At one end of the spectrum are the communitarians: increasingly referred to in the Labour context as ‘conservative Labour’ or ‘blue Labour.’ Here we find figures such as Jon Cruddas, Maurice Glasman, and Jonathan Rutherford. Cruddas and Rutherford lit the blue touch paper earlier this week by arguing that Labour had presided over a ‘leeching away’ of common values. It must:
“go out to the people and once again find its place as an organising force in the life of our country, from the cities to the market towns and the villages.”
This is ‘what matters‘ Labour.
At the other end of the spectrum are the ‘progressives.’ They preach a less flighty, more pragmatic vision. Sure the global financial markets collapsed. Yes, there must be a rebalancing of the economy away from financial services – but don’t throw the baby out with the bathwater is the plea. Prosperity ultimately relies on creating the conditions for growth in a open and free global market. Diversity is our common strength and we should celebrate it. Phillip LeGrain, in response to Rutherford/Cruddas, argues against exclusive notions of identity and history:
“Since modern Britain is inescapably diverse, any definition of shared identity that fails to recognise this inevitably excludes some members of society and thus divides it.”
Included in this latter group is Tony Blair himself. It is ‘what works‘ Labour.

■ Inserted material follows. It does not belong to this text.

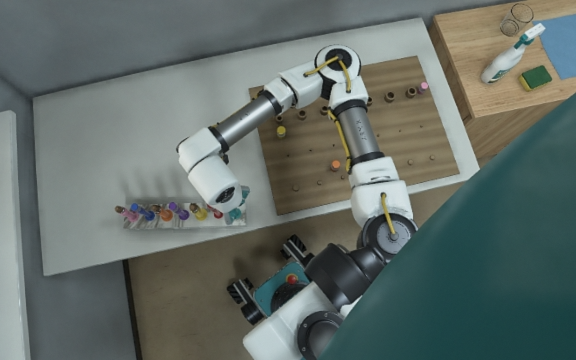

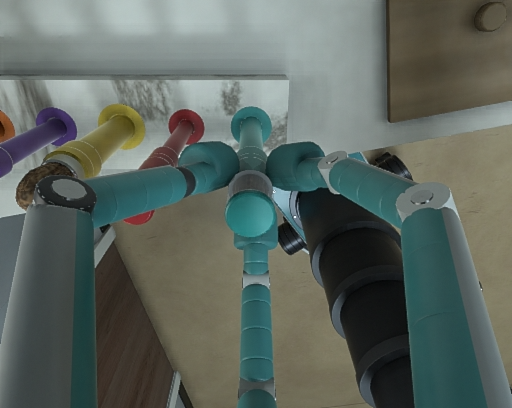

Its values are liberal; its justification is pragmatism. It is unsentimental and starts with the economics. What fosters growth? That is what is right, what is socially good, and the political narrative will flow from that.

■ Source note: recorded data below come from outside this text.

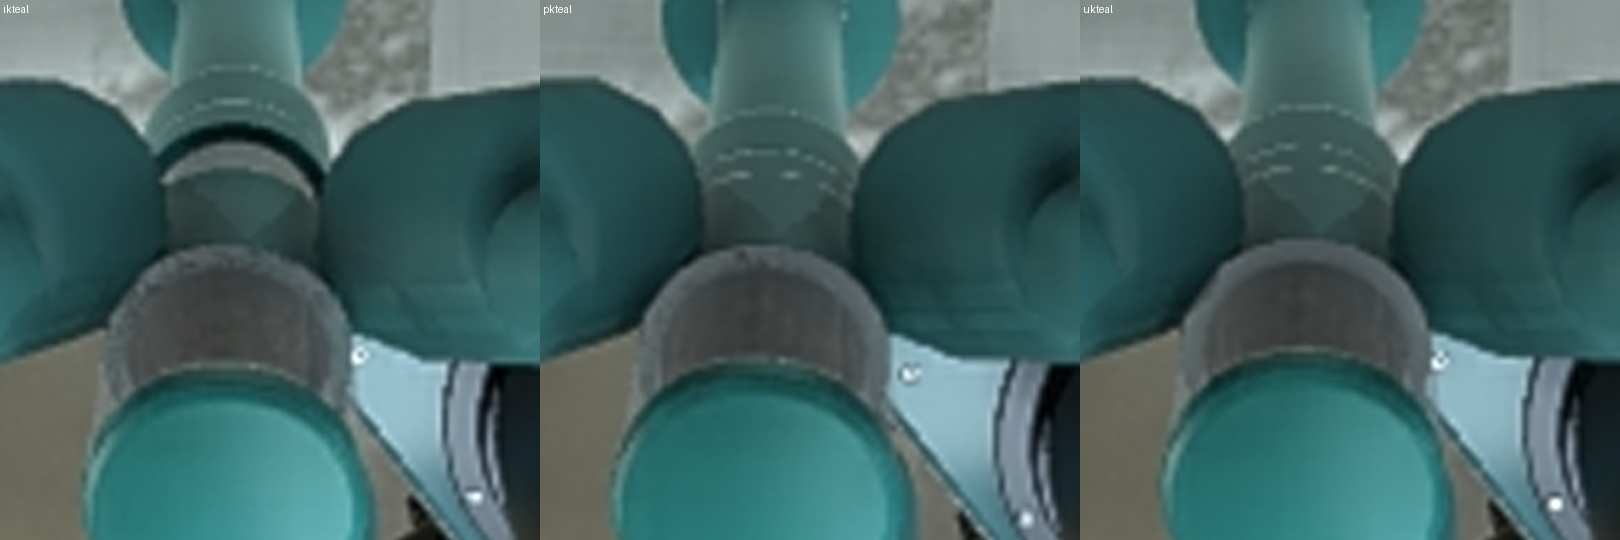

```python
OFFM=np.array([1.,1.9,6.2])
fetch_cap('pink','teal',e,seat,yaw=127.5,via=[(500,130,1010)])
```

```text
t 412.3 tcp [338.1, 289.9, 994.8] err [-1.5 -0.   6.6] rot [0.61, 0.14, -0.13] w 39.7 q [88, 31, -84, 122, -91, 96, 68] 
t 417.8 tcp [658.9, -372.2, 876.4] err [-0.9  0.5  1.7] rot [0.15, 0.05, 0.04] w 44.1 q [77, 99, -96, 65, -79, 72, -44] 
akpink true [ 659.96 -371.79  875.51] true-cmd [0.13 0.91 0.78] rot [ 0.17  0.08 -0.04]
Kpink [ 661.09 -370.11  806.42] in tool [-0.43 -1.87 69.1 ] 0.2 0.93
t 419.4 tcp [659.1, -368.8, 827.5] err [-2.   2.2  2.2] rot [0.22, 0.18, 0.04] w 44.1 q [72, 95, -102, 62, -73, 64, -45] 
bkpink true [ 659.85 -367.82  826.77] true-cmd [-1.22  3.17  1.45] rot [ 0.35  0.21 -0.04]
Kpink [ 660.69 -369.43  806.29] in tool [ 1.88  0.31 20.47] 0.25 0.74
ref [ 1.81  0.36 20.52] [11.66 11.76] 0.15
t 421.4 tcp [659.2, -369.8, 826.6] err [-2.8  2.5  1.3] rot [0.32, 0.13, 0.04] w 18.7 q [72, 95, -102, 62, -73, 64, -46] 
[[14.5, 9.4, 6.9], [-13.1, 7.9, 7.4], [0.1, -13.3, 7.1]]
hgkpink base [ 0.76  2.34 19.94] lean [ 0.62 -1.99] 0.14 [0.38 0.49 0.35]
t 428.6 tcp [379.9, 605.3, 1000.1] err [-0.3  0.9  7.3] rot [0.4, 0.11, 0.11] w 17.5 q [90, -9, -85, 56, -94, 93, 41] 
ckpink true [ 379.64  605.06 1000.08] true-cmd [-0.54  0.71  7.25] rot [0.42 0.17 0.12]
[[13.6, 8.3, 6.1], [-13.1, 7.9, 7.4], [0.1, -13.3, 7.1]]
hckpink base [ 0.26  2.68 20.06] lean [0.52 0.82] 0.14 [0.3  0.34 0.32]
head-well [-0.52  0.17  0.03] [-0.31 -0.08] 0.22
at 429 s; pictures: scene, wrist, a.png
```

Strangely, this is not where New Labour started out. It is fashionable to characterise New Labour as an accommodation to the liberal global market with a balancing commitment to a redistributive state. This is where it ended up by its second term of office. However, there was an earlier version of New Labour and it was the version that secured the landslide victory in 1997.
Early New Labour was a combination of an acceptance of markets, belief in the virtue of the state to secure beneficial social outcomes, and a conservative message on community, nation, and family. Ultimately, it is impossible to reconcile conservatism and economic liberalism. Thatcher discovered this as instead of a rediscovery of the virtue of Grantham duty, a crass materialism swept the nation instead. And Labour discovered that global markets can desolate communities and turn patriotism – when whole towns are effectively abandoned or face convulsive change – into often violent strains of nationalism.

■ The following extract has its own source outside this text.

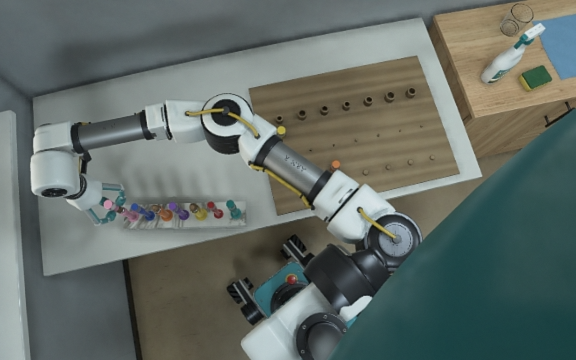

Economic waste and social despair foment a crisis of identity that can either tilt towards nostalgia or, at worst, become virulent and turn people against each other. Whenever the need of community for stability has come up against the free market, it is the latter that has won for almost half a century. The English Defence League are simply a striking aspect of this dispossession. Their current focus is Muslims but – and those ethnic minorities who ride with them should be aware of this – they will just as easily turn on other groups or some other grotesque adaptation of their line of thought will.
So New Labour always retained a degree of ‘conservatism’; it just tended to express itself in tough words on crime rather than as resistance to convulsive economic forces. This is the error that progressive Labour makes. Regardless of the fact that the social energy is behind liberalism – as the winners from the global free market expand – there is a basic problem for Labour as it considers its renewal. If Labour re-adopts progressive liberalism then what is its point? It feels more of a natural fit with Orange Book liberalism and Cameron conservatism than with a Labour Party with some regard for its social origins and history. There is something crazy about offering a softer version of what the coalition is already offering. That is deeply disempowering for millions of voters and, unless the coalition implodes, would leave Labour as a marginalised and insipid alternative to the coalition.
Instead, it is more responsible to pose some of the original questions that were posed by New Labour. How can Labour build a coalition of a conservative tradition focused on community, family, and flag (we don’t do God), defend high quality public services and a modern welfare state, and make the right moves to foster opportunity and economic growth?
Many of the answers will be different to New Labour’s. The type of opportunity offered by the global free market is high risk with too many losers and too much inequality to be sustainable. Public services have to be more responsive to those who use them and more creative in how they achieve their ends. The welfare state should abhor rather than compensate waste of human potential.
But the basic components of a renewed Labour majority are to be found in the foundations of early New Labour. It is not triangulation. It is pluralism. It is about creating a party that can provide some meaningful answers to a diverse nation with complex needs. It is not a question of New Labour or blue Labour. It is about creating a party that is capable of coping with a plural nation of complex and divergent needs.
And yes, this will constitute a vision that reclaims Englishness – and Britishness – as something of value and meaning; a commitment to govern in the interests of all not simply for the benefit of the strong. That is the meaning of a left concerned with shared identity: ‘what matters’ not simply ‘what works.’